Beckett fought the grip. Tried to twist and unleash his fury on Trevor.
But Trevor had his own skills. Street smarts earned early in life that made him lock Beckett down in a choke hold before Beckett could escape. “Brother, you gotta get a grip on your shit or you’re not gonna be worth a damn to Gia.”
The arm at his throat was a damper, but her name was far more potent. An instant leash, muzzle and cage rolled up into one. He held his arms up in surrender and lifted his chin for a better breath, the burn in his lungs making it clear just how long he’d been unloading his frustrations.
Trevor loosened his hold just enough to let him inhale. “You gonna get a grip?”
Beckett jerked a short nod and gripped Trevor’s forearm. The starched button-down grated against his palms, but there was heat behind it. A tiny tether to humanity. “What time is it?”
“Just past one. Everyone’s inside and finishing up lunch.”
Past one? Christ, he’d come up here before noon. No wonder the bag was so damned bloody.

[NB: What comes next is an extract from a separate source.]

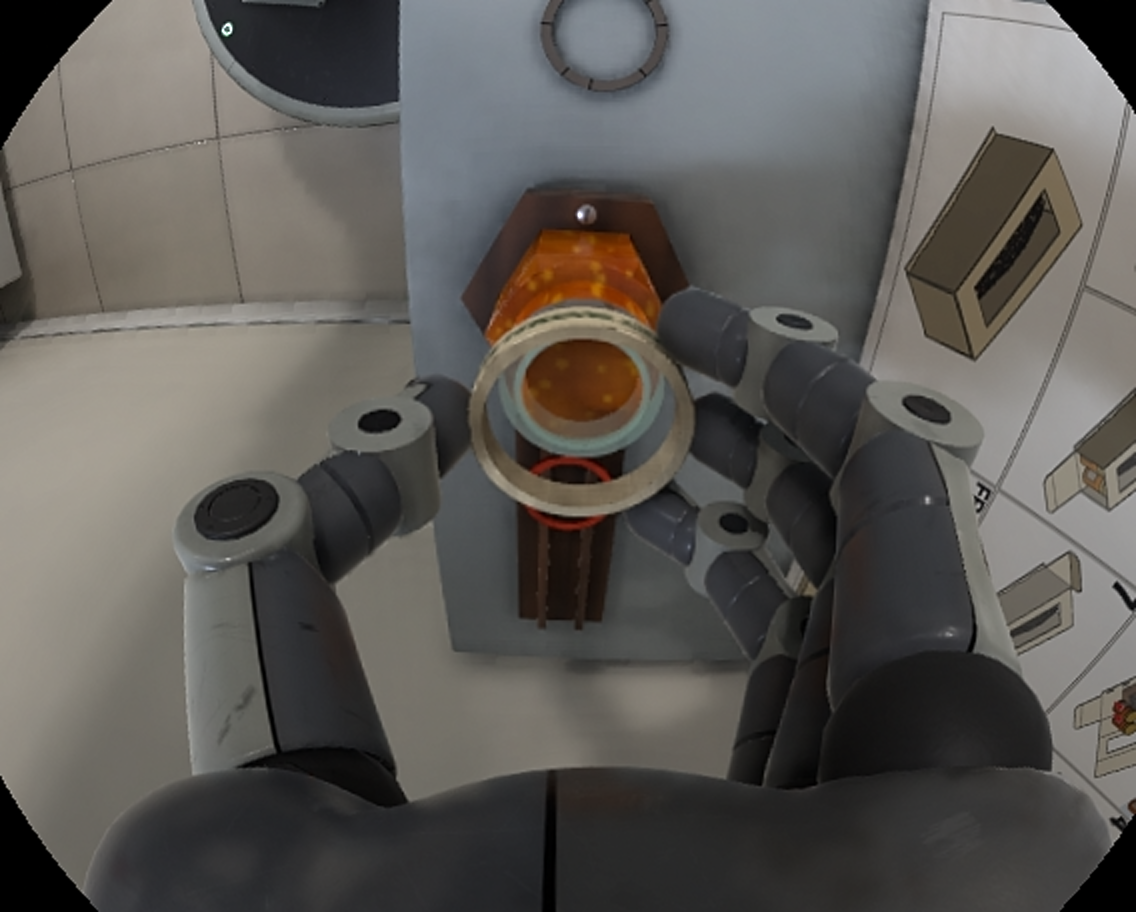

Trevor unwound his hold, but stayed close, either prepped to catch his ass if his legs boycotted the idea of staying upright, or to put him back on lockdown. “Gia’s hanging in the kitchen with everyone else.”
When
Beckett spoke, his throat burned as bad as his knuckles, but the first bit of hope he’d felt in days poked its head out from under the covers. “She is?”
A wry grin crooked one corner of Trevor’s mouth. “Sucks watchin’ a woman you love hurt, doesn’t it?” Apparently satisfied Beckett was back in reality, he took another step back. “She’s not tradin’ verbal jabs with Axel or givin’ Knox shit like she usually does, but she’s present. Listening. Jace even got her to smile once.”
Thank God.
He exhaled hard on the thought and the knotted muscles in his neck and shoulders unleashed their death grip. “Thought she’d never get out of that bed.”
“Brother, she’s been through hell. Even if all she’d had to juggle was the arrest, the press and the questioning, she’d have needed some time to bounce back. Adding in that bullshit with her dad, you might as well have thrown a funeral on top of it. She’s strong, but she’s still human.”
The sound of her sobs after her dad had left were still in his head. Like a bad song you couldn’t shake loose and grated on every nerve. Every time she curled up close to him or squeezed his hand the volume got louder. “I should have tossed that fucker out into the hall. Should have dislocated his jaw before he could say the shit he did.”
Trevor scanned the room and locked eyes on the hand towel Beckett had tossed on the scarred, unfinished floor. He ambled toward it. “Looking back and second-guessing yourself isn’t gonna help. You did what you did and it’s over. You ask me, you stood by her while she faced down a demon. Anything else would’ve just delayed the inevitable. Now’s the time to build her back up and make sure she’s vindicated. You wanna pulverize someone, let’s make it the motherfucker who set her up.” He snatched the towel and tossed it at Beckett. “Now get your ass cleaned up so you don’t jolt Gia out of her stupor the wrong way when she gets a look at your hands.”
As incentives went, both were bull’s-eyes and got him back on track with unerring efficiency. Especially knowing Gia was up and reengaging for the first time in days.